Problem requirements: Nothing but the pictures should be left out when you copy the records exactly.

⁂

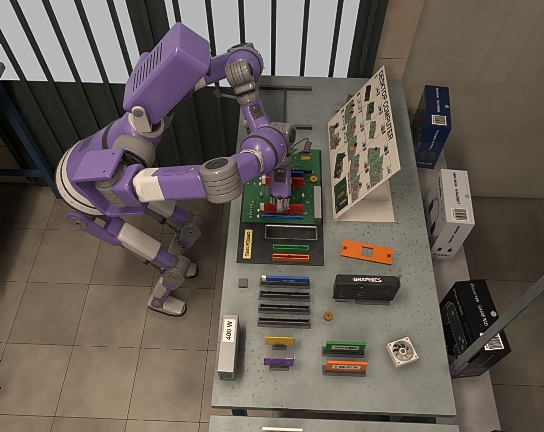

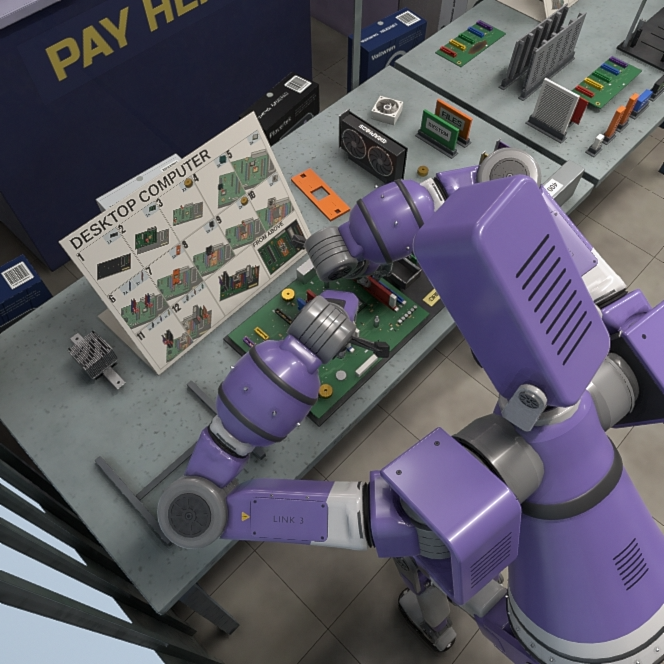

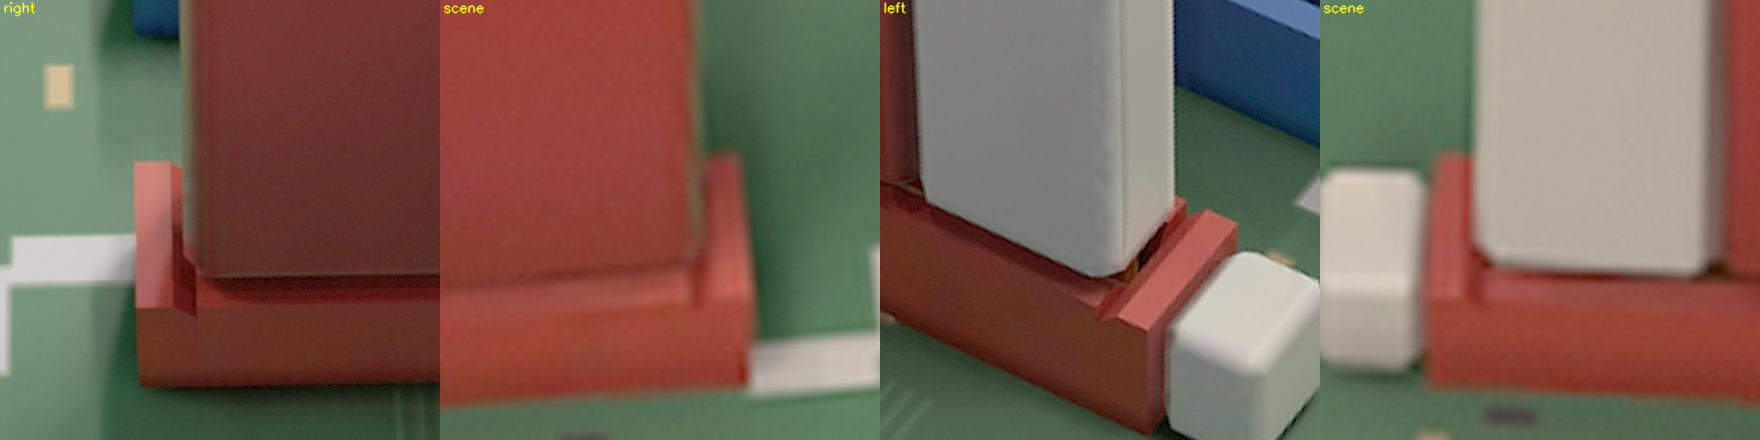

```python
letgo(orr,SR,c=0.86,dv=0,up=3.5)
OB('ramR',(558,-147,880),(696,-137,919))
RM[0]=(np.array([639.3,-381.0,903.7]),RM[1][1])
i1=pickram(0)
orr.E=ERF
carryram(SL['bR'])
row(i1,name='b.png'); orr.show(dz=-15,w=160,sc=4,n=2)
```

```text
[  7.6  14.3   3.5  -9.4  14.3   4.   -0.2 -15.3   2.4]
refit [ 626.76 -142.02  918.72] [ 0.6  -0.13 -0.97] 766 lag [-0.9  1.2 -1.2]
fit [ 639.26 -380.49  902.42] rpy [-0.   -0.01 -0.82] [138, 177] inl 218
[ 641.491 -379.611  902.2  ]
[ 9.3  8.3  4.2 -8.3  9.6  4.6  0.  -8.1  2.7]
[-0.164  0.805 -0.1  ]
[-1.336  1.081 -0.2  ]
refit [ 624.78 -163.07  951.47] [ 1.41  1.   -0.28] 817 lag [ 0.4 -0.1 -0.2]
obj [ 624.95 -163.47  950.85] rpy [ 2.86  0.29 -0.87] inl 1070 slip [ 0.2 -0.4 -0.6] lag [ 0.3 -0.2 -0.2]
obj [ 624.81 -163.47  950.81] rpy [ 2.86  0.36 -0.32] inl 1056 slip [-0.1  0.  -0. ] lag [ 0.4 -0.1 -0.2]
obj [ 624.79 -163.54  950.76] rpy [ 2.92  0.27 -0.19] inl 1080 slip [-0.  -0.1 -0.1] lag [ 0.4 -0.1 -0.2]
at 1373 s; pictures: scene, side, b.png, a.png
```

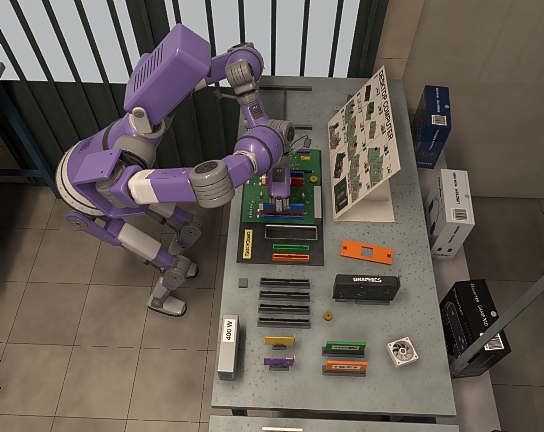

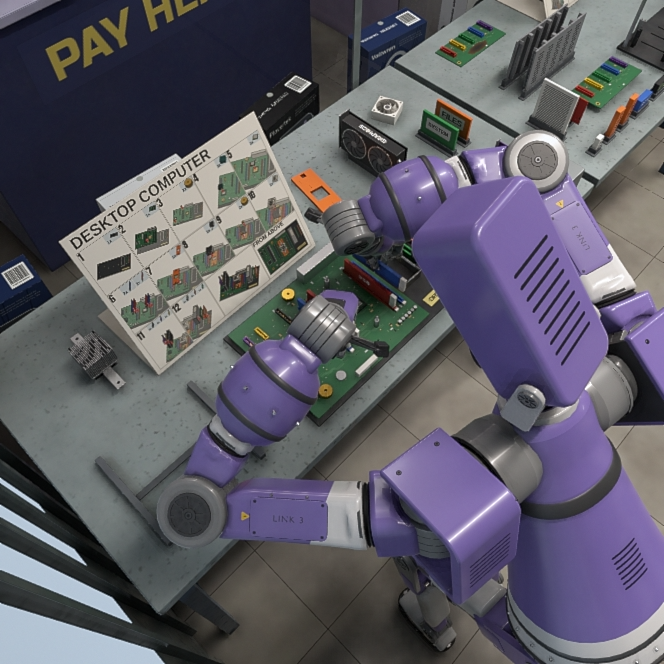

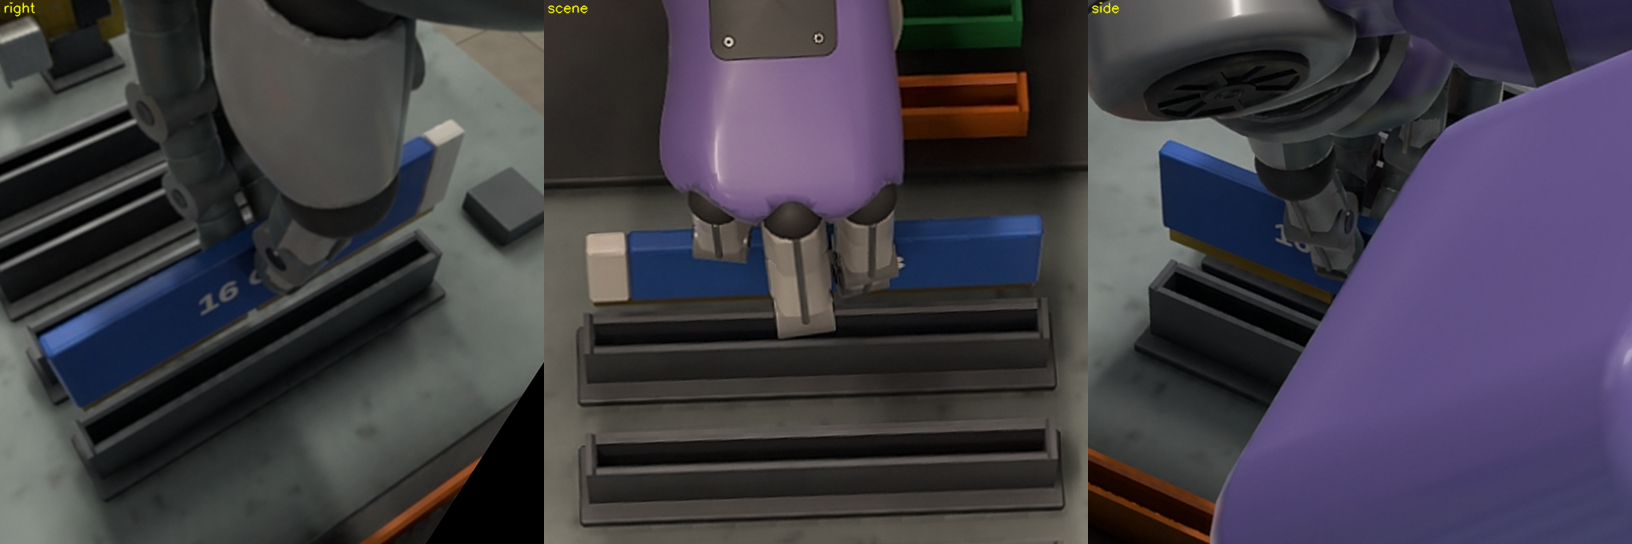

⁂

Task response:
```python
letgo(orr,SR,c=0.86,dv=0,up=3.5)
OB('ramR',(558,-147,880),(696,-137,919))
RM[0]=(np.array([639.3,-381.0,903.7]),RM[1][1])
i1=pickram(0)
orr.E=ERF
carryram(SL['bR'])
row(i1,name='b.png'); orr.show(dz=-15,w=160,sc=4,n=2)
```

```text
[  7.6  14.3   3.5  -9.4  14.3   4.   -0.2 -15.3   2.4]
refit [ 626.76 -142.02  918.72] [ 0.6  -0.13 -0.97] 766 lag [-0.9  1.2 -1.2]
fit [ 639.26 -380.49  902.42] rpy [-0.   -0.01 -0.82] [138, 177] inl 218
[ 641.491 -379.611  902.2  ]
[ 9.3  8.3  4.2 -8.3  9.6  4.6  0.  -8.1  2.7]
[-0.164  0.805 -0.1  ]
[-1.336  1.081 -0.2  ]
refit [ 624.78 -163.07  951.47] [ 1.41  1.   -0.28] 817 lag [ 0.4 -0.1 -0.2]
obj [ 624.95 -163.47  950.85] rpy [ 2.86  0.29 -0.87] inl 1070 slip [ 0.2 -0.4 -0.6] lag [ 0.3 -0.2 -0.2]
obj [ 624.81 -163.47  950.81] rpy [ 2.86  0.36 -0.32] inl 1056 slip [-0.1  0.  -0. ] lag [ 0.4 -0.1 -0.2]
obj [ 624.79 -163.54  950.76] rpy [ 2.92  0.27 -0.19] inl 1080 slip [-0.  -0.1 -0.1] lag [ 0.4 -0.1 -0.2]
at 1373 s; pictures: scene, side, b.png, a.png
```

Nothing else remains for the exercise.